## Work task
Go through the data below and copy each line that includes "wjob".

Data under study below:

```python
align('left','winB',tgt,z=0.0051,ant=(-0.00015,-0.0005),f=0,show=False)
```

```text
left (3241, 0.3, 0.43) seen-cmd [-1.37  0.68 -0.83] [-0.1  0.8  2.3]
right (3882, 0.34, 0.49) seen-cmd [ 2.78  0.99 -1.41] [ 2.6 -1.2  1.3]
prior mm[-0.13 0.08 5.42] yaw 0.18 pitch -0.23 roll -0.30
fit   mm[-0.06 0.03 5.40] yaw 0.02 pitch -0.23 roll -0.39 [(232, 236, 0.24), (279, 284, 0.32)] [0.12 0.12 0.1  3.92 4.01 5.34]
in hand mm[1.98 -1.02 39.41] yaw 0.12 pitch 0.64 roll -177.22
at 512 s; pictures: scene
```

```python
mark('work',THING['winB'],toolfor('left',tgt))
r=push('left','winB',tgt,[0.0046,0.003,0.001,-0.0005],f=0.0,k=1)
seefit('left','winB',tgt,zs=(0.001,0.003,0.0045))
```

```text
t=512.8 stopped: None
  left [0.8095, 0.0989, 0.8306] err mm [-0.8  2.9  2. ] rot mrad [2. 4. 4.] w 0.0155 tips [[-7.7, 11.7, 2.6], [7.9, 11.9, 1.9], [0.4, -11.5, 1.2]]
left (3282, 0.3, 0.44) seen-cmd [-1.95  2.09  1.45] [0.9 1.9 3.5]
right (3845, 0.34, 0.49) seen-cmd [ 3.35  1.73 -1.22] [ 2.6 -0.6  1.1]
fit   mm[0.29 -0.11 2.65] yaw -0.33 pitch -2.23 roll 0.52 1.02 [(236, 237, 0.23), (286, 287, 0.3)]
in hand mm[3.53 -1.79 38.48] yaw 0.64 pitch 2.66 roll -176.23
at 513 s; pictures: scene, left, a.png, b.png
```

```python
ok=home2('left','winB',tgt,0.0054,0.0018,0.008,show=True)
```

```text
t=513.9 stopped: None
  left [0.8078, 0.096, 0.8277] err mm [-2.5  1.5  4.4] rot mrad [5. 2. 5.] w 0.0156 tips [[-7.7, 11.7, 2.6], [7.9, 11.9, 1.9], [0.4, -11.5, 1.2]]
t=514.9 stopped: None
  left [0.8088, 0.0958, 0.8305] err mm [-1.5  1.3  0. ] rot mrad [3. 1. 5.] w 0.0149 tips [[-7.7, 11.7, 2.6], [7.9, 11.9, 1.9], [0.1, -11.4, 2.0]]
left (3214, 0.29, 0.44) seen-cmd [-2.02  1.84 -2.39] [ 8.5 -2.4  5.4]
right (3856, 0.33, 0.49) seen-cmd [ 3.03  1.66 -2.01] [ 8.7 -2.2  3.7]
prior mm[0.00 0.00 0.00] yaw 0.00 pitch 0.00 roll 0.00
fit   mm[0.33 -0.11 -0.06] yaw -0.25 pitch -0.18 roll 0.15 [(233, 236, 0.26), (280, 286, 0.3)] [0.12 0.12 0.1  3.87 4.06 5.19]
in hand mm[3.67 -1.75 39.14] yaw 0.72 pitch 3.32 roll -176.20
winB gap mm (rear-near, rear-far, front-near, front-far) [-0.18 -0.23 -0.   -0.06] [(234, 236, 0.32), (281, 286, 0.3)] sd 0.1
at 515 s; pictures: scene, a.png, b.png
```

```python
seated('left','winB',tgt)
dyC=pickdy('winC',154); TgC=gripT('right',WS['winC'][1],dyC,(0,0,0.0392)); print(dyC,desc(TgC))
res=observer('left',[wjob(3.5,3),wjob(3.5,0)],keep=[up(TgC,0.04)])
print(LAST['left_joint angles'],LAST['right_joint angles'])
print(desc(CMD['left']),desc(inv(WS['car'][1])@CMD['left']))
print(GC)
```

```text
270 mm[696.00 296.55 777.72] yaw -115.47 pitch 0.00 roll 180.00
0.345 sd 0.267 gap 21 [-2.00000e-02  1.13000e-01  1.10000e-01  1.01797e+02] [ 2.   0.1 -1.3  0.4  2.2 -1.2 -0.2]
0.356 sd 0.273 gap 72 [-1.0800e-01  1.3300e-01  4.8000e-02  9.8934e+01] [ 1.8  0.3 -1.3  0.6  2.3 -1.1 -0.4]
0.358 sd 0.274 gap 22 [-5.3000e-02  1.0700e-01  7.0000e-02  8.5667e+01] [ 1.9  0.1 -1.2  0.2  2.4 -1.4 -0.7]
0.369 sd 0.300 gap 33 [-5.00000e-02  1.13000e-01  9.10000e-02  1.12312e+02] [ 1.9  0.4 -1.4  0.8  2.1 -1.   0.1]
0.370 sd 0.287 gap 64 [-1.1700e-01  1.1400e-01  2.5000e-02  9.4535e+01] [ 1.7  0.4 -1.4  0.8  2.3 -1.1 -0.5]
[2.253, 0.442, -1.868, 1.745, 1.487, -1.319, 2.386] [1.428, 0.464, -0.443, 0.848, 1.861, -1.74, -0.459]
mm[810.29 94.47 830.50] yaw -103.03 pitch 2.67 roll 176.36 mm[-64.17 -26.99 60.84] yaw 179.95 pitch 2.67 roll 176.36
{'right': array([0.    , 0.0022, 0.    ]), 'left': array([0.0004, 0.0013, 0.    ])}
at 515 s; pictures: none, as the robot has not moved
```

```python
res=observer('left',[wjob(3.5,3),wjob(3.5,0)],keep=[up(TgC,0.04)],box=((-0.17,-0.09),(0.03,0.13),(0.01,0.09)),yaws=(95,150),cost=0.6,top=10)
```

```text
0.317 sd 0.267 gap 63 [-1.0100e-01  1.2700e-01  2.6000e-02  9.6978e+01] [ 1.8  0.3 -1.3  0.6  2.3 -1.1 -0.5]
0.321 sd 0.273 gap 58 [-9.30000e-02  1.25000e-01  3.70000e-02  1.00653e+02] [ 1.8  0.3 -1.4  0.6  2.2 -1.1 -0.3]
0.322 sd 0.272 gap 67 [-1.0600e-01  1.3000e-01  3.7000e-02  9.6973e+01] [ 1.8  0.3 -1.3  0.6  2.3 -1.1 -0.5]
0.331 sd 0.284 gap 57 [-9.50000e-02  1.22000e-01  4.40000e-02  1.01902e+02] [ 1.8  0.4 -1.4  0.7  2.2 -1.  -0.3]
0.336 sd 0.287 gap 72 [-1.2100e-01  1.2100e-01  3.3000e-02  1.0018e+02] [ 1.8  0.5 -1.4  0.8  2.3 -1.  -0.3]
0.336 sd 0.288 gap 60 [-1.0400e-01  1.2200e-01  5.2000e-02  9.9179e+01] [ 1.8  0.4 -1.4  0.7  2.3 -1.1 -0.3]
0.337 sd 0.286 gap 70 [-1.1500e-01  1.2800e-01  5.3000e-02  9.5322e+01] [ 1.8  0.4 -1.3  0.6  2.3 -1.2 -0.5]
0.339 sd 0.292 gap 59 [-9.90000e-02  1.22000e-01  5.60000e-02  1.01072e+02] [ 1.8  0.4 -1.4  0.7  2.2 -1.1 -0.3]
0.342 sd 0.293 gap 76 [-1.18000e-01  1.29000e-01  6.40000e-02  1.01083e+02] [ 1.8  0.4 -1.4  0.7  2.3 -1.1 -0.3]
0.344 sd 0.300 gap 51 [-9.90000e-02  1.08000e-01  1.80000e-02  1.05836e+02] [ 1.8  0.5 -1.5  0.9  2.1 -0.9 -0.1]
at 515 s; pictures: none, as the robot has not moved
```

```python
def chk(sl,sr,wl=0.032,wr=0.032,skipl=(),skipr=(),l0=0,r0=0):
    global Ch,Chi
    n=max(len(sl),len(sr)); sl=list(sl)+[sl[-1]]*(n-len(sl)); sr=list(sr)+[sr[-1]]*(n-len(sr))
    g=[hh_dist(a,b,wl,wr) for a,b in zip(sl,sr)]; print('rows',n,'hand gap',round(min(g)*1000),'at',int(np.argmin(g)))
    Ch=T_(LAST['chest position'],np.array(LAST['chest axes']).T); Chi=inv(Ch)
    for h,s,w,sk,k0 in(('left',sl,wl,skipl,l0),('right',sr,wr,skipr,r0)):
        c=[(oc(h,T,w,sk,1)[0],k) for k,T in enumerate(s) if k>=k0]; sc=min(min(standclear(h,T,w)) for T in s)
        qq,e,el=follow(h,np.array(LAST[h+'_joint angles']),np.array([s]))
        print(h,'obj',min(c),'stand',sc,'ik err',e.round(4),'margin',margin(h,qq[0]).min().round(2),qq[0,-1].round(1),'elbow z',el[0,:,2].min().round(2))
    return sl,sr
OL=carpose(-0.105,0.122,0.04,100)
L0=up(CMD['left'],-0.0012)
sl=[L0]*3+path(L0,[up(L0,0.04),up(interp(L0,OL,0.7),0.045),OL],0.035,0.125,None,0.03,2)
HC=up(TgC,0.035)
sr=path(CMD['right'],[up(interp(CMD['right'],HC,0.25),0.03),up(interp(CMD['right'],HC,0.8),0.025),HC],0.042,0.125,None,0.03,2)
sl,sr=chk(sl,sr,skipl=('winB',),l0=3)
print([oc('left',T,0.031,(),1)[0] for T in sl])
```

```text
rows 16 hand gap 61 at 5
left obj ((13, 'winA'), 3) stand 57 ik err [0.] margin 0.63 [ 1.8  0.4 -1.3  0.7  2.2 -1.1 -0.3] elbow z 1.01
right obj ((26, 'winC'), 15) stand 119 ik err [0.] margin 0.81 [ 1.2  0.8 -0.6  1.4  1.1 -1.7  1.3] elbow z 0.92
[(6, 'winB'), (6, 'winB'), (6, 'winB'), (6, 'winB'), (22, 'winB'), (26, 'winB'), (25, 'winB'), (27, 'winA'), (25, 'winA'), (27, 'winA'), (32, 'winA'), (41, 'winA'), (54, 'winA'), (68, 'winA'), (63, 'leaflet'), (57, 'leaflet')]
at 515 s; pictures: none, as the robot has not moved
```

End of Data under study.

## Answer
res=observer('left',[wjob(3.5,3),wjob(3.5,0)],keep=[up(TgC,0.04)])
res=observer('left',[wjob(3.5,3),wjob(3.5,0)],keep=[up(TgC,0.04)],box=((-0.17,-0.09),(0.03,0.13),(0.01,0.09)),yaws=(95,150),cost=0.6,top=10)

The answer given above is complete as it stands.